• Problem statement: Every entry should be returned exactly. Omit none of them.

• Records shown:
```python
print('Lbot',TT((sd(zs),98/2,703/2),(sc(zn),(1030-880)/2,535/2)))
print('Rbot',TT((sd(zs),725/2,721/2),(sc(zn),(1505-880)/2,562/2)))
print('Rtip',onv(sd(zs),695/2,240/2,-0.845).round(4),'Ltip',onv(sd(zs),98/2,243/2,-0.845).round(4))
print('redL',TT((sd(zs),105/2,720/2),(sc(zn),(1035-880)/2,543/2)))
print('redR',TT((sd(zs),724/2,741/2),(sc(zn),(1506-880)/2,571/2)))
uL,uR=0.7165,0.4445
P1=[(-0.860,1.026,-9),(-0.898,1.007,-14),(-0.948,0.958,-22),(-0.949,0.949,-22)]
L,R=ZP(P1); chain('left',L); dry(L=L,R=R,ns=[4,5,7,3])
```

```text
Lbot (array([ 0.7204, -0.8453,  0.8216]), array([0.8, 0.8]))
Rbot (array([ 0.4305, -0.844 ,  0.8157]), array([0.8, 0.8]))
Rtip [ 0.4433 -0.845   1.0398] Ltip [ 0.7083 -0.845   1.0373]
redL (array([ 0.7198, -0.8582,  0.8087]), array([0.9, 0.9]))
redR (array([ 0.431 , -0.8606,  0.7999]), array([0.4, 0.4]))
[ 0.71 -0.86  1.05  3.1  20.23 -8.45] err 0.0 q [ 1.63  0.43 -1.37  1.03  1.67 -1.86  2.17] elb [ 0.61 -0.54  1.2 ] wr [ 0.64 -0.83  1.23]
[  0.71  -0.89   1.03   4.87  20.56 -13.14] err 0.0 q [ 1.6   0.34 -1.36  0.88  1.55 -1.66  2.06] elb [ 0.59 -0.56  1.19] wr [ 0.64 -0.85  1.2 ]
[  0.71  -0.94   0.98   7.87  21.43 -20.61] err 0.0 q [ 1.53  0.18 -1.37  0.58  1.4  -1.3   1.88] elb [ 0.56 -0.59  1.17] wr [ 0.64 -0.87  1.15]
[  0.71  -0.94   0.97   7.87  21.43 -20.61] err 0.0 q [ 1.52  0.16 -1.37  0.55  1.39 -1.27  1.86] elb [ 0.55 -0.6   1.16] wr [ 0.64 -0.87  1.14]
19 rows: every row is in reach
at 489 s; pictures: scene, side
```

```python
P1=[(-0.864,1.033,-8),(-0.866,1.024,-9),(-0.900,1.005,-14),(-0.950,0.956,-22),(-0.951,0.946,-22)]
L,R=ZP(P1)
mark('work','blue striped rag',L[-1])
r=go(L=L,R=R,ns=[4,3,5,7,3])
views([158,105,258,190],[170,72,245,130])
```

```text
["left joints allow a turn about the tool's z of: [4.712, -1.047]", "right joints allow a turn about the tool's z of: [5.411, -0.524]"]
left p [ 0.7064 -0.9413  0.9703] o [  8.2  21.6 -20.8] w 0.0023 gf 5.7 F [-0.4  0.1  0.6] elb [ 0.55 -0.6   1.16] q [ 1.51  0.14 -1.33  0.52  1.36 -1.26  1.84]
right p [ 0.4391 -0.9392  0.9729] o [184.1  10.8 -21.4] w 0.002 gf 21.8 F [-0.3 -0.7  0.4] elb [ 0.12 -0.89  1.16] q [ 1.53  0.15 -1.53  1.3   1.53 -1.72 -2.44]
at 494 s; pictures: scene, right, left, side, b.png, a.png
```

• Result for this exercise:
```python
print('Lbot',TT((sd(zs),98/2,703/2),(sc(zn),(1030-880)/2,535/2)))
print('Rbot',TT((sd(zs),725/2,721/2),(sc(zn),(1505-880)/2,562/2)))
print('Rtip',onv(sd(zs),695/2,240/2,-0.845).round(4),'Ltip',onv(sd(zs),98/2,243/2,-0.845).round(4))
print('redL',TT((sd(zs),105/2,720/2),(sc(zn),(1035-880)/2,543/2)))
print('redR',TT((sd(zs),724/2,741/2),(sc(zn),(1506-880)/2,571/2)))
uL,uR=0.7165,0.4445
P1=[(-0.860,1.026,-9),(-0.898,1.007,-14),(-0.948,0.958,-22),(-0.949,0.949,-22)]
L,R=ZP(P1); chain('left',L); dry(L=L,R=R,ns=[4,5,7,3])
```

```text
Lbot (array([ 0.7204, -0.8453,  0.8216]), array([0.8, 0.8]))
Rbot (array([ 0.4305, -0.844 ,  0.8157]), array([0.8, 0.8]))
Rtip [ 0.4433 -0.845   1.0398] Ltip [ 0.7083 -0.845   1.0373]
redL (array([ 0.7198, -0.8582,  0.8087]), array([0.9, 0.9]))
redR (array([ 0.431 , -0.8606,  0.7999]), array([0.4, 0.4]))
[ 0.71 -0.86  1.05  3.1  20.23 -8.45] err 0.0 q [ 1.63  0.43 -1.37  1.03  1.67 -1.86  2.17] elb [ 0.61 -0.54  1.2 ] wr [ 0.64 -0.83  1.23]
[  0.71  -0.89   1.03   4.87  20.56 -13.14] err 0.0 q [ 1.6   0.34 -1.36  0.88  1.55 -1.66  2.06] elb [ 0.59 -0.56  1.19] wr [ 0.64 -0.85  1.2 ]
[  0.71  -0.94   0.98   7.87  21.43 -20.61] err 0.0 q [ 1.53  0.18 -1.37  0.58  1.4  -1.3   1.88] elb [ 0.56 -0.59  1.17] wr [ 0.64 -0.87  1.15]
[  0.71  -0.94   0.97   7.87  21.43 -20.61] err 0.0 q [ 1.52  0.16 -1.37  0.55  1.39 -1.27  1.86] elb [ 0.55 -0.6   1.16] wr [ 0.64 -0.87  1.14]
19 rows: every row is in reach
at 489 s; pictures: scene, side
```

```python
P1=[(-0.864,1.033,-8),(-0.866,1.024,-9),(-0.900,1.005,-14),(-0.950,0.956,-22),(-0.951,0.946,-22)]
L,R=ZP(P1)
mark('work','blue striped rag',L[-1])
r=go(L=L,R=R,ns=[4,3,5,7,3])
views([158,105,258,190],[170,72,245,130])
```

```text
["left joints allow a turn about the tool's z of: [4.712, -1.047]", "right joints allow a turn about the tool's z of: [5.411, -0.524]"]
left p [ 0.7064 -0.9413  0.9703] o [  8.2  21.6 -20.8] w 0.0023 gf 5.7 F [-0.4  0.1  0.6] elb [ 0.55 -0.6   1.16] q [ 1.51  0.14 -1.33  0.52  1.36 -1.26  1.84]
right p [ 0.4391 -0.9392  0.9729] o [184.1  10.8 -21.4] w 0.002 gf 21.8 F [-0.3 -0.7  0.4] elb [ 0.12 -0.89  1.16] q [ 1.53  0.15 -1.53  1.3   1.53 -1.72 -2.44]
at 494 s; pictures: scene, right, left, side, b.png, a.png
```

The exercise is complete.